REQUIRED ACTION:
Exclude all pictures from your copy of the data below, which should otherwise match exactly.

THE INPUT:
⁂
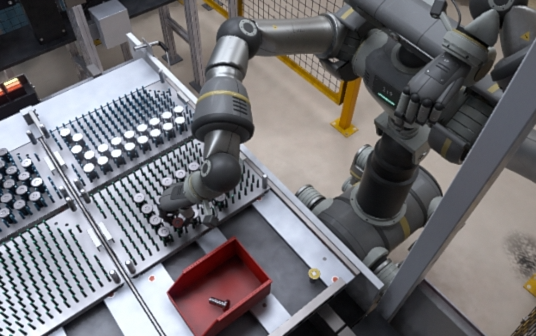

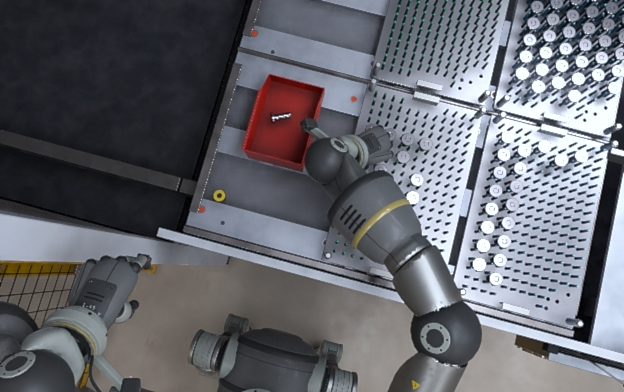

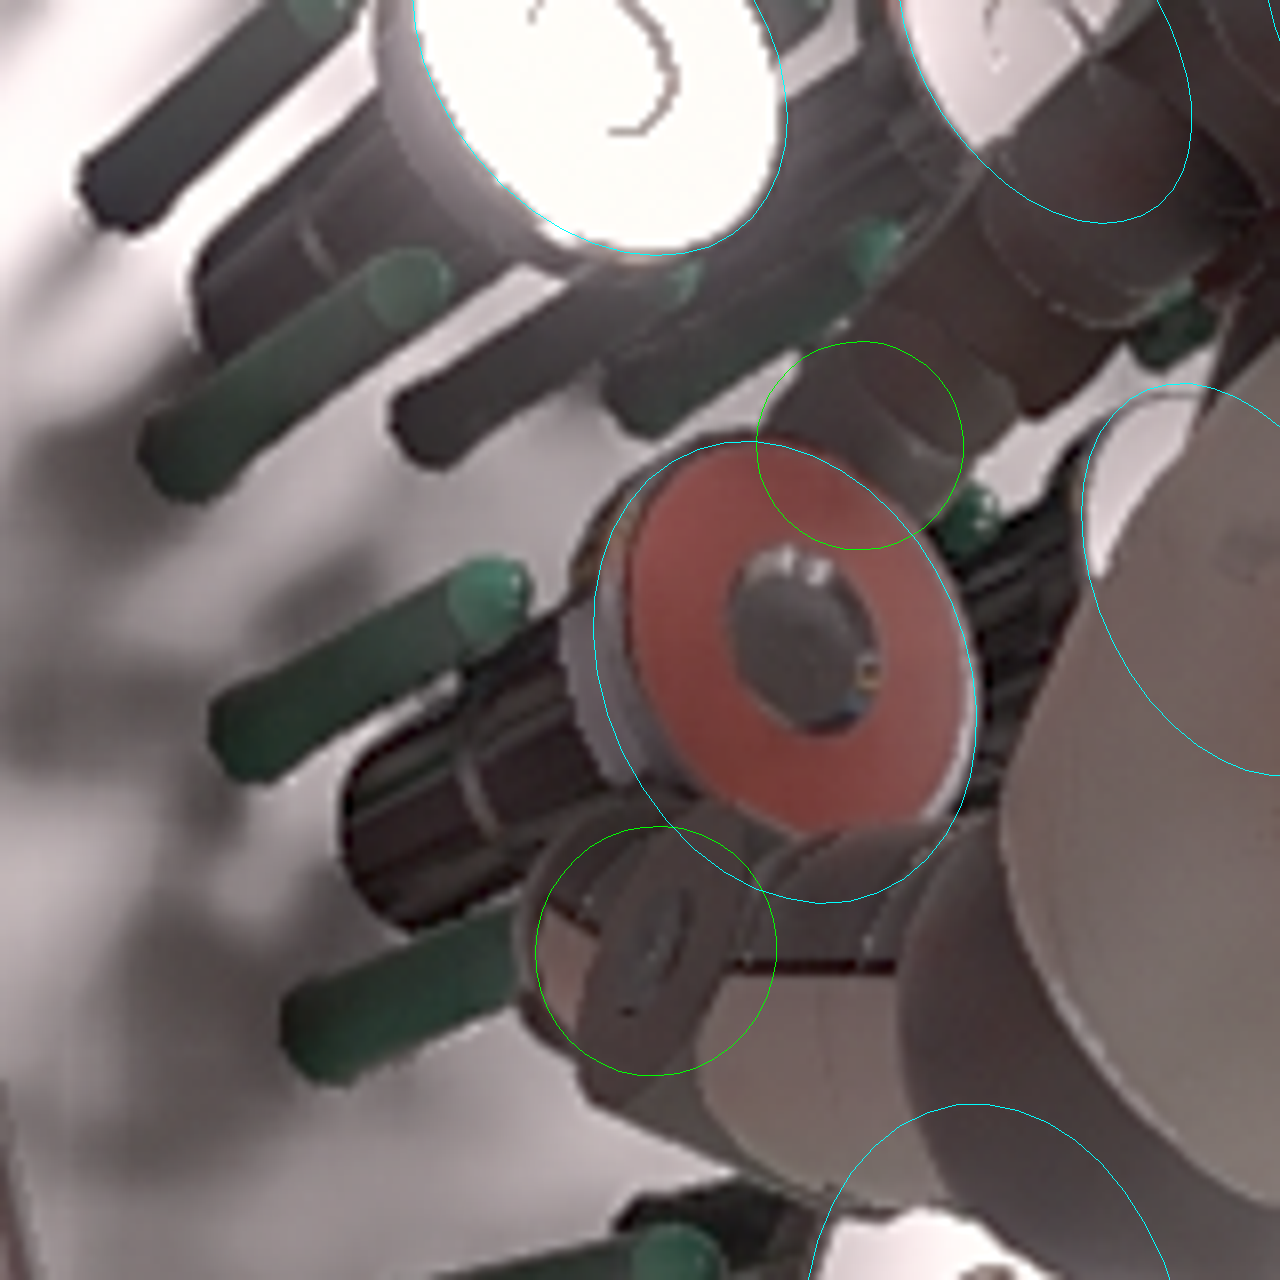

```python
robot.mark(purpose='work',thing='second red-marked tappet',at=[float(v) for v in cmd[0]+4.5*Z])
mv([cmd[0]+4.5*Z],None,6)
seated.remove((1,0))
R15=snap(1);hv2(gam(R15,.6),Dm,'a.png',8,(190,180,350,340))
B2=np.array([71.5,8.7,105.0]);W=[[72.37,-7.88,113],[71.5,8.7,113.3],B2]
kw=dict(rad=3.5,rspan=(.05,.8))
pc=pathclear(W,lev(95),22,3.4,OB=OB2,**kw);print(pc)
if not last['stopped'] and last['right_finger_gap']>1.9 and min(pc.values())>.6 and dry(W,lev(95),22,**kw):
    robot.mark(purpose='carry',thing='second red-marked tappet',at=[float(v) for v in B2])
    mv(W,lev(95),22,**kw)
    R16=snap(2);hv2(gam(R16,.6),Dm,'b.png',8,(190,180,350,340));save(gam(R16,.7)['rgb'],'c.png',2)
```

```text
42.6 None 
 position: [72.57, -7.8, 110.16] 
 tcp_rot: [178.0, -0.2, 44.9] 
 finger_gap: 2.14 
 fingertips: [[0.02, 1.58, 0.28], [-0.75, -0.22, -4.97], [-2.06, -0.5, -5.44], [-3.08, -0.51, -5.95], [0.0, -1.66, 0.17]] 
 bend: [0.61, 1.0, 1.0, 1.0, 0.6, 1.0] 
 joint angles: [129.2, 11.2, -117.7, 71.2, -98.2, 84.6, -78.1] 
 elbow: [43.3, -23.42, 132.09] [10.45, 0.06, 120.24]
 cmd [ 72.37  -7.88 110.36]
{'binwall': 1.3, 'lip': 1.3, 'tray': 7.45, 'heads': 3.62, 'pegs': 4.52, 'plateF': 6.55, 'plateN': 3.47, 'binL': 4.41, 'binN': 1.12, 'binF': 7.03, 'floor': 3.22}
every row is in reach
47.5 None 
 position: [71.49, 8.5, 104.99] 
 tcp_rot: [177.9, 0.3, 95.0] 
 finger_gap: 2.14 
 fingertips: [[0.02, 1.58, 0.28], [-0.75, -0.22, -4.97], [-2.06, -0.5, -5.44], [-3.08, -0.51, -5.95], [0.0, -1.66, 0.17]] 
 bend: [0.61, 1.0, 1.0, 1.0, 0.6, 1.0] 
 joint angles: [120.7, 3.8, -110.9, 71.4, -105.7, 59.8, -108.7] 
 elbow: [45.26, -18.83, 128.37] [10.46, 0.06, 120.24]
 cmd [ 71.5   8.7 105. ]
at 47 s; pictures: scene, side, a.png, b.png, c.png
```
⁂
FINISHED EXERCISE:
```python
robot.mark(purpose='work',thing='second red-marked tappet',at=[float(v) for v in cmd[0]+4.5*Z])
mv([cmd[0]+4.5*Z],None,6)
seated.remove((1,0))
R15=snap(1);hv2(gam(R15,.6),Dm,'a.png',8,(190,180,350,340))
B2=np.array([71.5,8.7,105.0]);W=[[72.37,-7.88,113],[71.5,8.7,113.3],B2]
kw=dict(rad=3.5,rspan=(.05,.8))
pc=pathclear(W,lev(95),22,3.4,OB=OB2,**kw);print(pc)
if not last['stopped'] and last['right_finger_gap']>1.9 and min(pc.values())>.6 and dry(W,lev(95),22,**kw):
    robot.mark(purpose='carry',thing='second red-marked tappet',at=[float(v) for v in B2])
    mv(W,lev(95),22,**kw)
    R16=snap(2);hv2(gam(R16,.6),Dm,'b.png',8,(190,180,350,340));save(gam(R16,.7)['rgb'],'c.png',2)
```

```text
42.6 None 
 position: [72.57, -7.8, 110.16] 
 tcp_rot: [178.0, -0.2, 44.9] 
 finger_gap: 2.14 
 fingertips: [[0.02, 1.58, 0.28], [-0.75, -0.22, -4.97], [-2.06, -0.5, -5.44], [-3.08, -0.51, -5.95], [0.0, -1.66, 0.17]] 
 bend: [0.61, 1.0, 1.0, 1.0, 0.6, 1.0] 
 joint angles: [129.2, 11.2, -117.7, 71.2, -98.2, 84.6, -78.1] 
 elbow: [43.3, -23.42, 132.09] [10.45, 0.06, 120.24]
 cmd [ 72.37  -7.88 110.36]
{'binwall': 1.3, 'lip': 1.3, 'tray': 7.45, 'heads': 3.62, 'pegs': 4.52, 'plateF': 6.55, 'plateN': 3.47, 'binL': 4.41, 'binN': 1.12, 'binF': 7.03, 'floor': 3.22}
every row is in reach
47.5 None 
 position: [71.49, 8.5, 104.99] 
 tcp_rot: [177.9, 0.3, 95.0] 
 finger_gap: 2.14 
 fingertips: [[0.02, 1.58, 0.28], [-0.75, -0.22, -4.97], [-2.06, -0.5, -5.44], [-3.08, -0.51, -5.95], [0.0, -1.66, 0.17]] 
 bend: [0.61, 1.0, 1.0, 1.0, 0.6, 1.0] 
 joint angles: [120.7, 3.8, -110.9, 71.4, -105.7, 59.8, -108.7] 
 elbow: [45.26, -18.83, 128.37] [10.46, 0.06, 120.24]
 cmd [ 71.5   8.7 105. ]
at 47 s; pictures: scene, side, a.png, b.png, c.png
```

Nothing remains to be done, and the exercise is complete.